This is not quantum mechanics so that you cannot understand it; protein is an essential building element of the human body; it’s a polymer chain made of amino acids linked together by the so called peptide bonds. Chemistry aside, to put it in a simpler manner, you need to consume protein rich foods in enough large quantities so that your body’s needs are satisfied. And by ‘needs’ I mean healthy tissues, healthy and strong muscles, healthy hair and nails, good skin and overall optimal health. Think of it this way; there’s no life without protein. That being said loud and clear, the next important thing is to choose the right foods and supplements for the right amount of protein intake.
Besides visiting the market for a few baskets of fruit and veggies, it is good to look through the supplements Australia online stores and get that extra protein boost in the form of capsules, powders or granules; especially if you are an athlete, this is more than recommended for you. So, what exactly should your menu contain?
First things first, let’s do the math: proteins contain about 20 different amino acids, out of which 8 are essential and need to be taken through the food we consume, and the other 12 are non-essential and thus can be produced in the body. The time of consuming different types of protein also matters a lot; whey protein should be taken during the day, particularly after exercising because it digests very quickly. Casein protein has the opposite effect, and as such should be taken before bed, or between meals. This is especially useful if you do a lot of intensive training; you need the food you consume to support your workout and help you build the muscle mass you so much desire. So the next good thing to do is to browse the Internet for some protein supplements Australia online stores offer; if you have the luck to find some with natural ingredients, you have really hit the jack pot!

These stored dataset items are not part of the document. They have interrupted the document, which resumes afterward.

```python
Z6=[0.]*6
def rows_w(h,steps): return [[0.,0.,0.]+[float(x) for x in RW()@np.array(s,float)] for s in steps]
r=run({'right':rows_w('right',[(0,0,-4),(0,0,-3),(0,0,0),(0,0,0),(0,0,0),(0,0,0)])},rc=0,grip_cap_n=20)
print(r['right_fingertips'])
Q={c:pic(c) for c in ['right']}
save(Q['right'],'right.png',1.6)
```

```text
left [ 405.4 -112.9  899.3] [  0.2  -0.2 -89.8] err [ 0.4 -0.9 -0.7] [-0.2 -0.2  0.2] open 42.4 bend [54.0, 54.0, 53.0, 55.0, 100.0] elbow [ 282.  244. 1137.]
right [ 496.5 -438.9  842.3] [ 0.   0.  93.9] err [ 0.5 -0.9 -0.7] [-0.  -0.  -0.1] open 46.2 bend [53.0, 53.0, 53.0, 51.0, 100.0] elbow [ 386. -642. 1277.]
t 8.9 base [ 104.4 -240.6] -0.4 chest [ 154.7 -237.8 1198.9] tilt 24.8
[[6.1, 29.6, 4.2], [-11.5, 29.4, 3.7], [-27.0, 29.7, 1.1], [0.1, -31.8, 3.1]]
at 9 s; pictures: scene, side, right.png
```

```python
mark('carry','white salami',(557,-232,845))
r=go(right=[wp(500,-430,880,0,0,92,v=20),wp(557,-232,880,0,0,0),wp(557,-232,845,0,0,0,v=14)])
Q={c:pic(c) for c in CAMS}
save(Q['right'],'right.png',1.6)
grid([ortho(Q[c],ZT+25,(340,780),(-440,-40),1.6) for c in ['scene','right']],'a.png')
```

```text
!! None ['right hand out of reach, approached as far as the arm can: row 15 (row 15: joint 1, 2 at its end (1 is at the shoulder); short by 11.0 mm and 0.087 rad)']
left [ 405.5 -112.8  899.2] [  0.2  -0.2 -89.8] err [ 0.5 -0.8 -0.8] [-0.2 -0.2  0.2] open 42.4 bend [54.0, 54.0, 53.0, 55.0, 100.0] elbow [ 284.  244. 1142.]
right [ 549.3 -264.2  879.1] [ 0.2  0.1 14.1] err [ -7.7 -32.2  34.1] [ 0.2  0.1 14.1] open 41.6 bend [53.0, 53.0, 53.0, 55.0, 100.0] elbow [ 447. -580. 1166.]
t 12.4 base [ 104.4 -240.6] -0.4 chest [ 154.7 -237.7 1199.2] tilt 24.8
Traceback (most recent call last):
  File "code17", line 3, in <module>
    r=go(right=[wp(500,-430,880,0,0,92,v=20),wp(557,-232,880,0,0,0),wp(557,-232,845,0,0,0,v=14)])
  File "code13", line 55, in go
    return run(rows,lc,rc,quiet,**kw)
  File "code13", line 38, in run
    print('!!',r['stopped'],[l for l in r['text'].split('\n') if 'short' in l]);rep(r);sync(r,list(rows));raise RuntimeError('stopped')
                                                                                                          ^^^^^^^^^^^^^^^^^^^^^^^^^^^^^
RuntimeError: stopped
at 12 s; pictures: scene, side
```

Knowing all this, and the additional fact that you need about 1 gram of protein on every kilogram of your weight, you should make sure your menu contains the following ingredients:
Eggs are among the highest sources of protein. They contain about 6 grams of protein, which means all 20 amino acids. On the negative side is the fact that your cholesterol levels may increase if you eat too much eggs, causing you trouble with blood circulation. Of course, this doesn’t stand for sporty athletes since they tend to turn all that protein material into exercising fuel, but still – it is good to control it. A good alternative to eating too much eggs in a day is to get protein supplements from the wide supplement Australia online offer. A good omelette a day does not need to cost you high cholesterol.
2.Fish and seafood
Omega-3-fatty acids are the reason why seafood is so highly recommended for everyone who wants an optimal health. Omega 3 fatty acids are not produced in the body, and that is why it is important to consume fish and seafood at least once a week. Some people do not eat fish, and they are most likely to have a shortage of omega-3-fatty acids which can be seen on their skin primarily: they have wrinkles at early age! Try putting salmon on your menu at least on the weekends; you will have more time to prepare it and definitely more time to enjoy it.
There is still a fierce debate on the question whether vegetarian and vegan regimes are beneficial for people due to the lack of protein coming from meat. Soy and all the products made from it: soy meat, soy beans, soy milk and similar, happen to be very rich in protein: for instance, 1 cup of soybeans contains about 29 grams of protein. So, if the only concern in the debate is the actual amount of protein in these food regimes, than there is no doubt – vegans and vegetarians consume enough protein; but if the concern is the lack of meat protein, than the discussion may go on.
4.Chicken and Turkey
There is no bodybuilding meal on Earth (except the before mentioned vegan and vegetarian ones) that does not contain at least one chicken breast or chicken wings. Plus, all those turkey sandwiches that are so yummy are also very beneficial. Chicken and turkey meat contain lean proteins and are packed with saturated fat.
This is a really protein rich food, suitable for everyone. It is actually a combination of casein and whey protein. It contains no lactose, so lactose intolerant people should have no problems consuming it. This is a great option for breakfast, combined with some oatmeal and honey – yummy.